Hyperchloraemic acidosis is a metabolic acidosis, and therefore by definition reduces the BE.
A reduced BE is often considered a surrogate marker of tissue hypoperfusion, therefore an acidosis which is paradoxically produced by administering fluids with the aim of improving perfusion may cause the prescriber to make inappropriate clinical decisions due to the erroneous presumption of apparently worsening hypovolaemia.
Metabolic acidosis is associated with homeostatic imbalance and with adverse outcome. It is for example associated with prolonged stays in the Intensive Care Unit (ICU) and increased mortality. In animal models, acidosis is associated with haemodynamic instability, and metabolic acidosis impairs myocardial contractility, may reduce responsiveness to inotropic drugs, decreases renal perfusion, and when combined with hypothermia and coagulopathy, is strongly associated with a poor outcome in all patient populations. It has not, however, been established whether it is the acidosis itself which is harmful, or whether it is just a marker; an innocent consequence of the underlying pathology. Nor has it been established whether the type of metabolic acidosis is important in outcome.
Over the past few years, the effects of balanced and non-balanced fluids have been investigated and compared in a number of in-vitro, animal, and healthy volunteer studies. The last decade has also seen the publication of several clinical trials in adult surgical patients examining patient outcome, but the trials differ in outcome variables, case mix, size and quality, and do not deliver any clear messages about severe morbidity and mortality. The long-term clinical effects of balanced and non-balanced fluids on adult surgical patients are therefore uncertain. However a clear benefit of physiologically balanced solutions is the avoidance of short-term acid-base disturbances.
Conclusion
Balanced intravenous fluids have the theoretical benefit over saline-based solutions of not causing hyperchloraemic metabolic acidosis. There is a number of clinical trials which report an increased incidence of adverse surrogate outcomes using saline compared to balanced fluids but the trials have not demonstrated a difference in mortality or in major morbidity. Recent guidelines on intravenous fluid therapy suggest that in routine clinical practice balanced fluids are chosen in preference to saline-based fluids for intravenous resuscitation.
References
1. Nagaratnam V, Burdett E et al. HPE 2009;47:44-47.

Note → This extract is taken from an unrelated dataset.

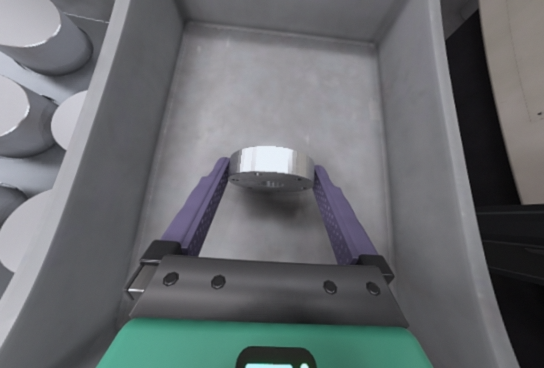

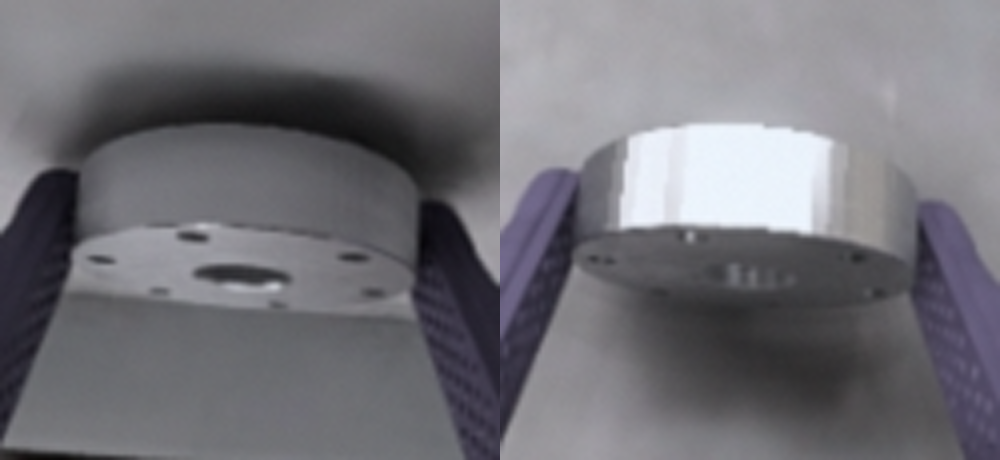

2. Ringer S. J Physiol 1882;3:380-393.
3. Lee JA. Anaesthesia 1981;36:1115-1121.
4. Hartmann AF. JAMA 1934;103:1349.
5. Stewart PA. Respiration physiology. 1978;33:9.
6. Scheingraber S, Rehm M et al. Anesthesiology 1999;90:1265-1270.

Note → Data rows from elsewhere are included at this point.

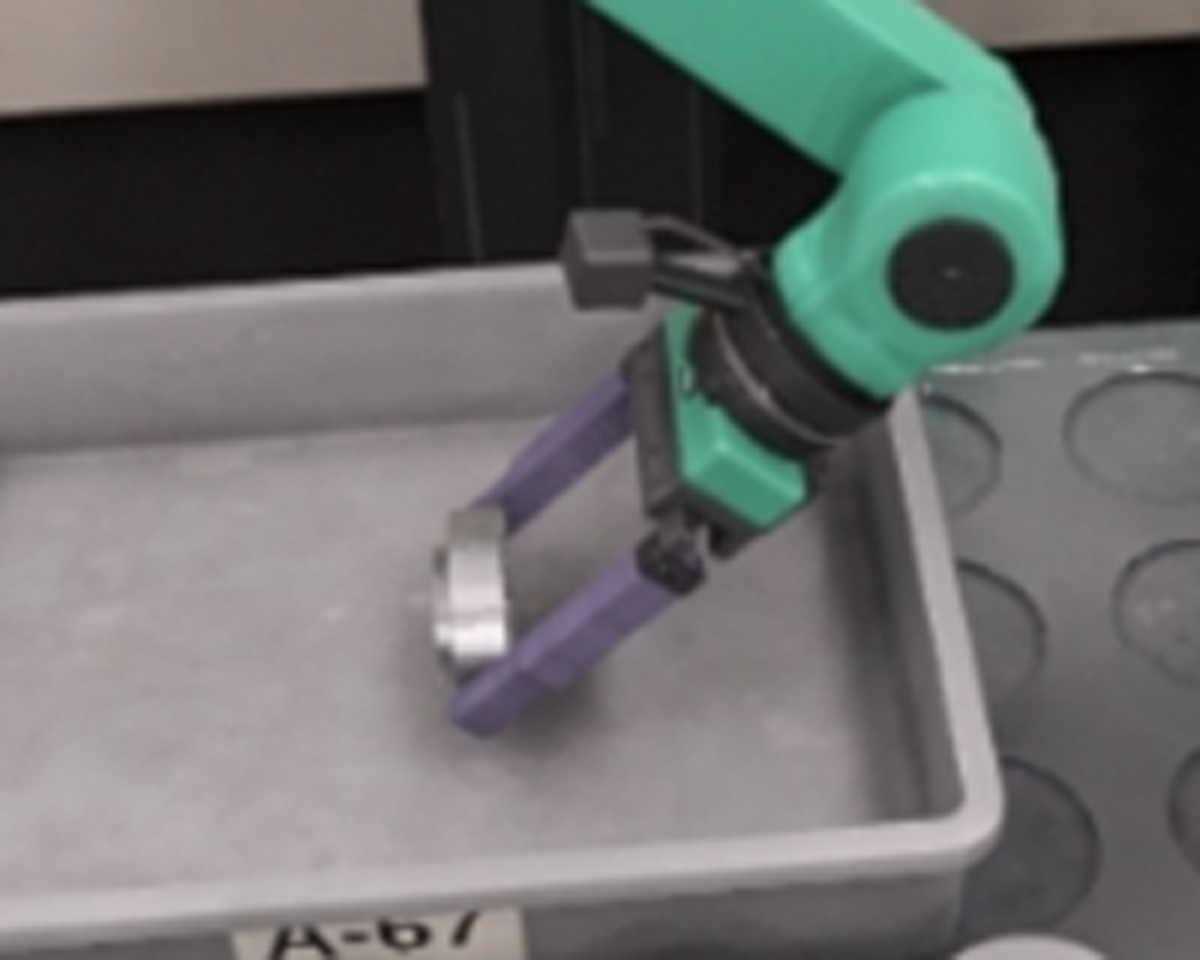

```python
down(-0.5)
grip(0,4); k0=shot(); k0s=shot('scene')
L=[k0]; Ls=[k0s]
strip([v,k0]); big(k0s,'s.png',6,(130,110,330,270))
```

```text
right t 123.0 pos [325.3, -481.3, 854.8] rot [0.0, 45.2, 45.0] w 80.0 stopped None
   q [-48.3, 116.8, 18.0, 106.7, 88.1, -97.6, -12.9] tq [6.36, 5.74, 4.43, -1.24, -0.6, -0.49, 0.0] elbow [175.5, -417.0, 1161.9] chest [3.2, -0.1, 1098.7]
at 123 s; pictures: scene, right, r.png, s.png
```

7. Williams EL, Hildebrand KL, et al. Anesth Analg 1999;88:999-1003.
8. Wilkes NJ, Woolf R et al. Anesth Analg 2001;93:811-6.
9. Burdett E, Mythen M. Hyperchloremia. In: Kellum JA, Elbers PW, eds. Stewart’s Textbook of Acid-Base.;2009:365-374.
Resources
Stewart’s Textbook of Acid-Base. Second Edition (2009) Editors: JA Kellum, PWG Elbers
ISBN: 978-1-4092-5470-6
British Consensus Guidelines on Intravenous Fluid Therapy for Adult Surgical Patients: GIFTASUP www.ics.ac.uk/…/2008112340_GIFTASUP%20FINAL_31-10-08.pdf.